In last month’s Budget, Chancellor Rachel Reeves announced plans to raise nearly £20bn a year by increasing employers’ National Insurance contributions from 13.8% to 15% from next April. The threshold at which employers start paying the top rate will also be reduced from £9,100 to £5,000, attracting more part-time workers into the band.

Despite the challenges, Martin Seidenberg, chief executive of IDS, has assured customers that Royal Mail is prepared for the busy Christmas period. “As we enter our busiest period, we are well prepared for Christmas deliveries, with around 4,000 new vehicles being delivered ahead of the peak, an additional 16,000 walk-ins, extended delivery hours until 8pm, and our growing network of parcel lockers and parcel shops,” he said. .

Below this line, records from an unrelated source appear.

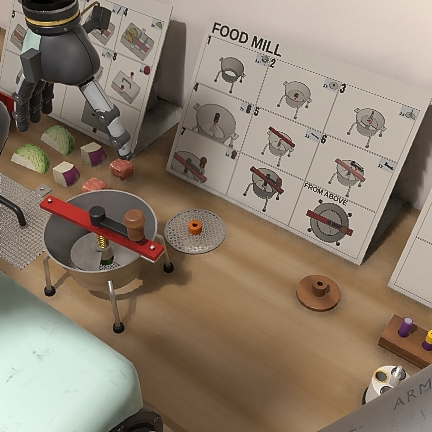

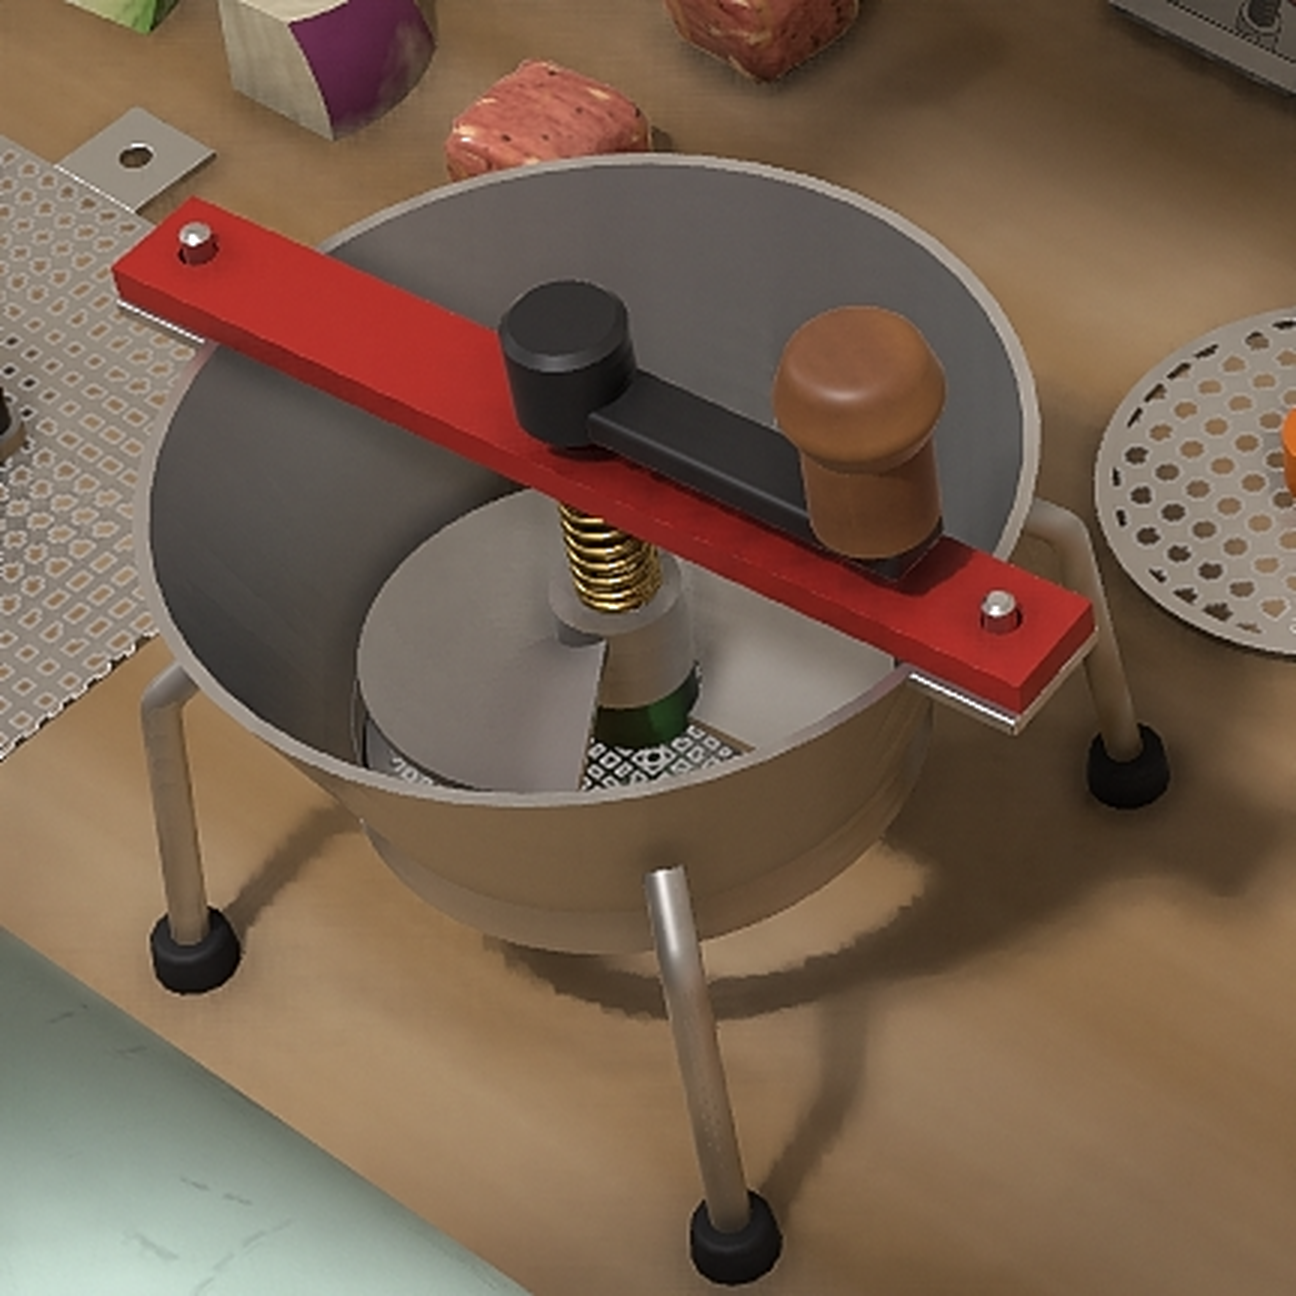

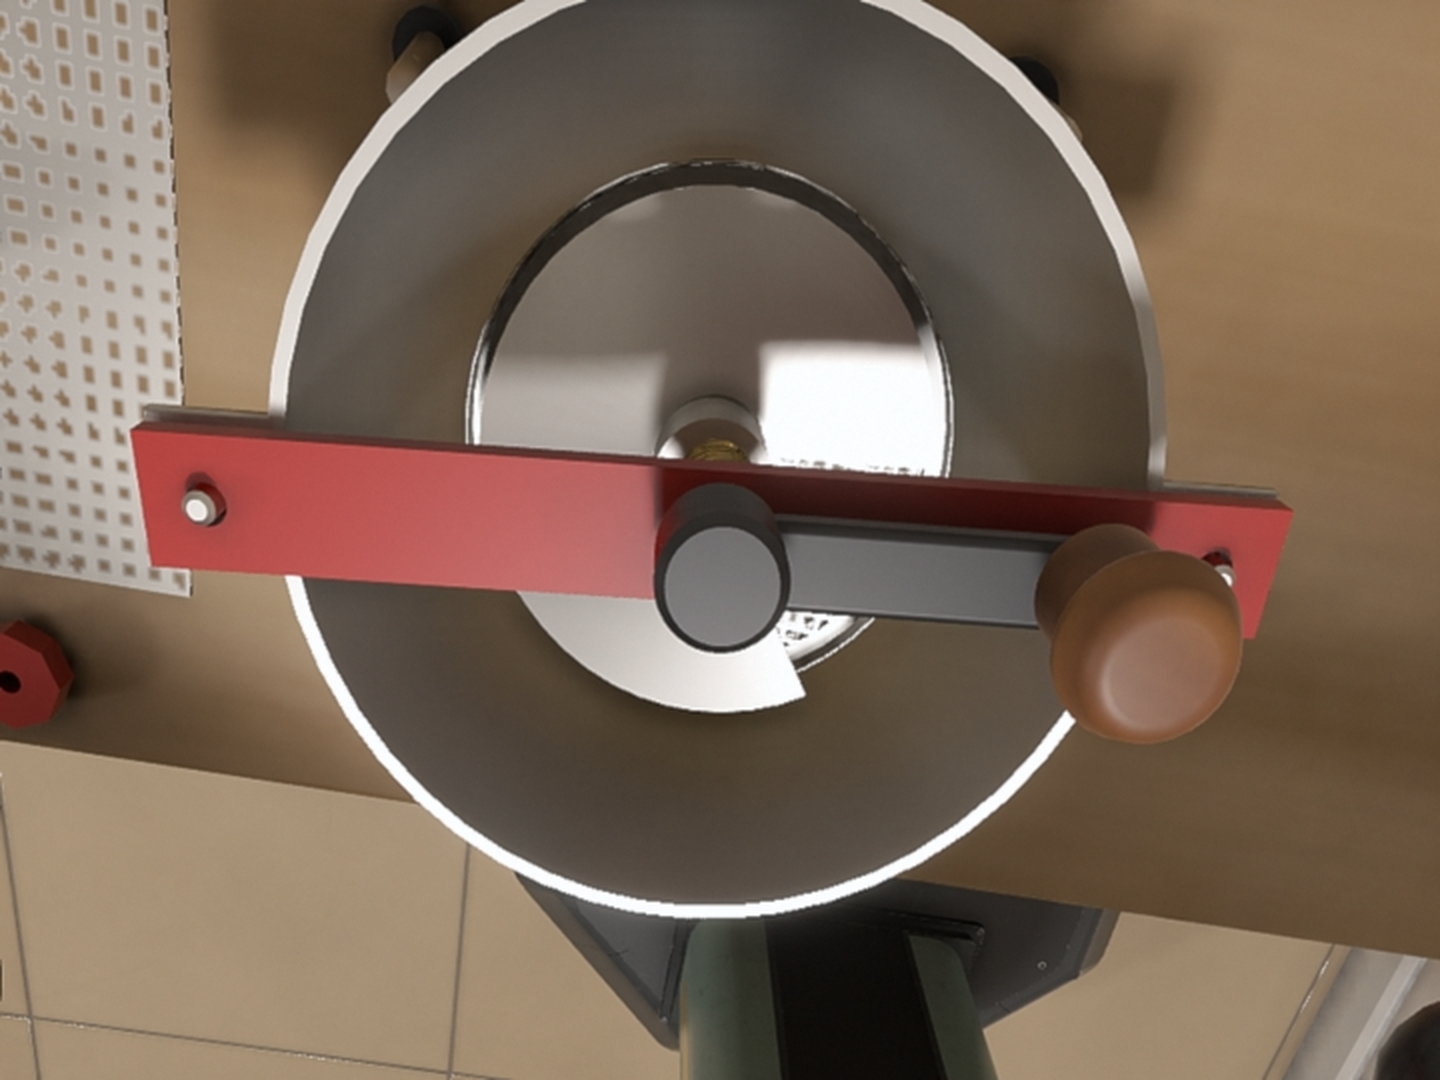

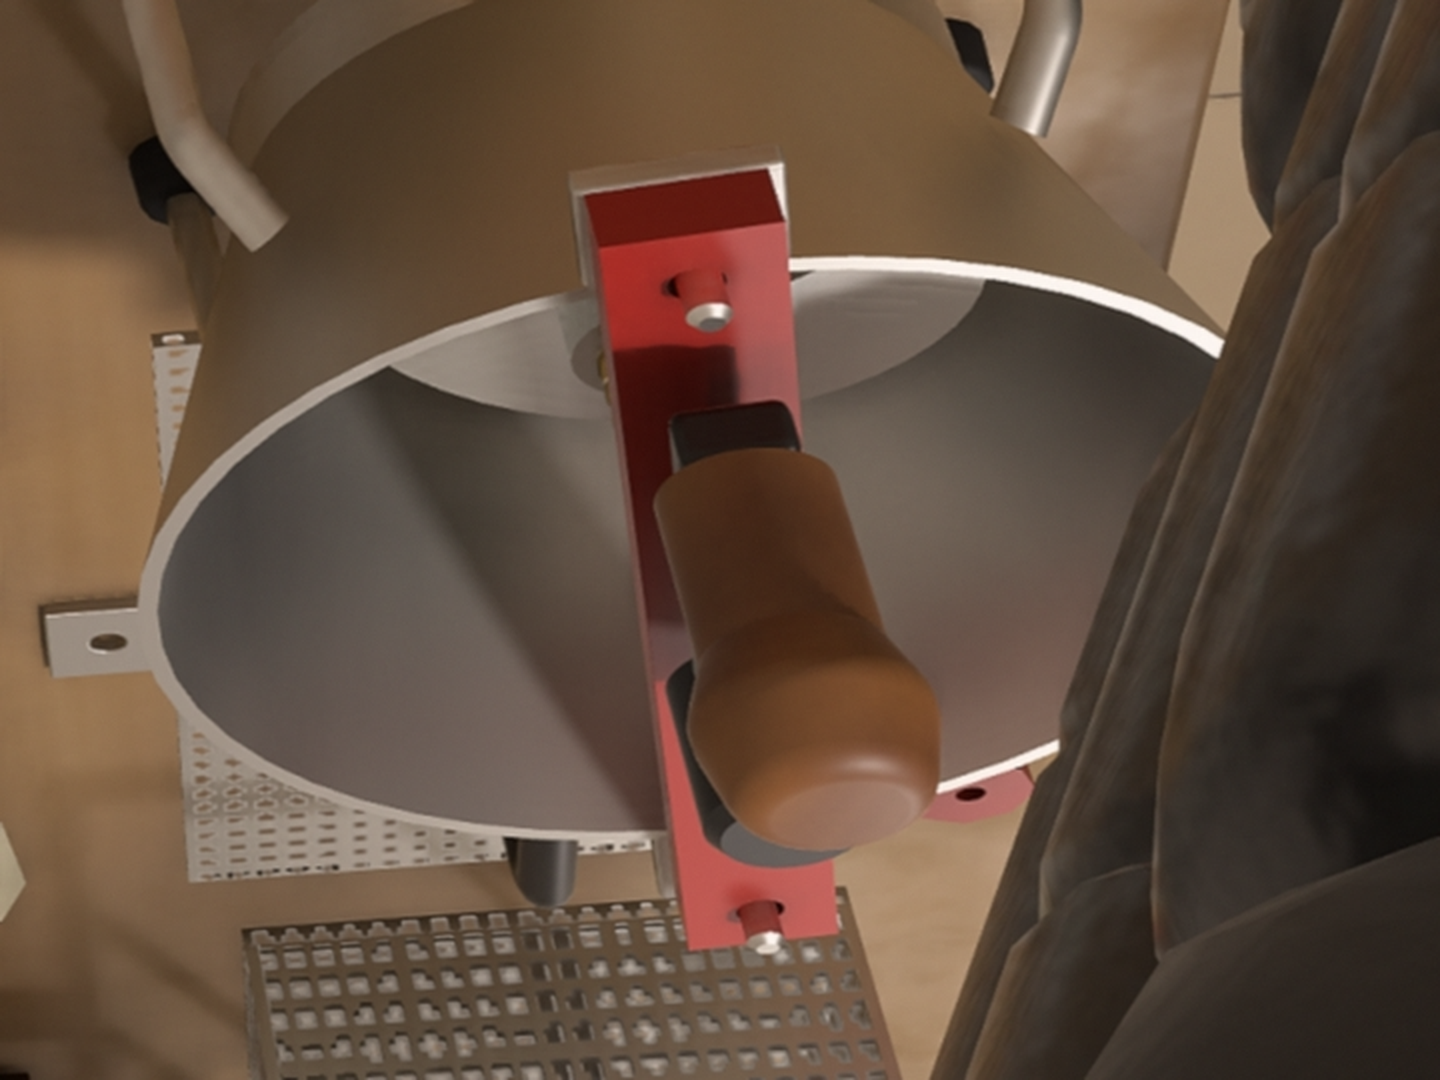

Seidenberg stressed the company’s commitment to controlling what it can, but expressed concern about rising costs. “We are implementing changes that we can control, but the cost environment is getting worse at a time when we need to invest. As a major employer with around 130,000 permanent employees, the changes to National Insurance will disproportionately impact our business compared to competitors,” he added. It makes comprehensive service reform more urgent.


Jimmy Young

Jamie is an experienced business journalist and senior reporter at Business Matters, with over a decade of experience reporting on UK SME business. Jamie holds a degree in Business Administration and regularly participates in industry conferences and workshops to stay at the forefront of emerging trends. When Jamie is not reporting on the latest business developments, he is passionate about mentoring up-and-coming journalists and entrepreneurs, sharing their wealth of knowledge to inspire the next generation of business leaders.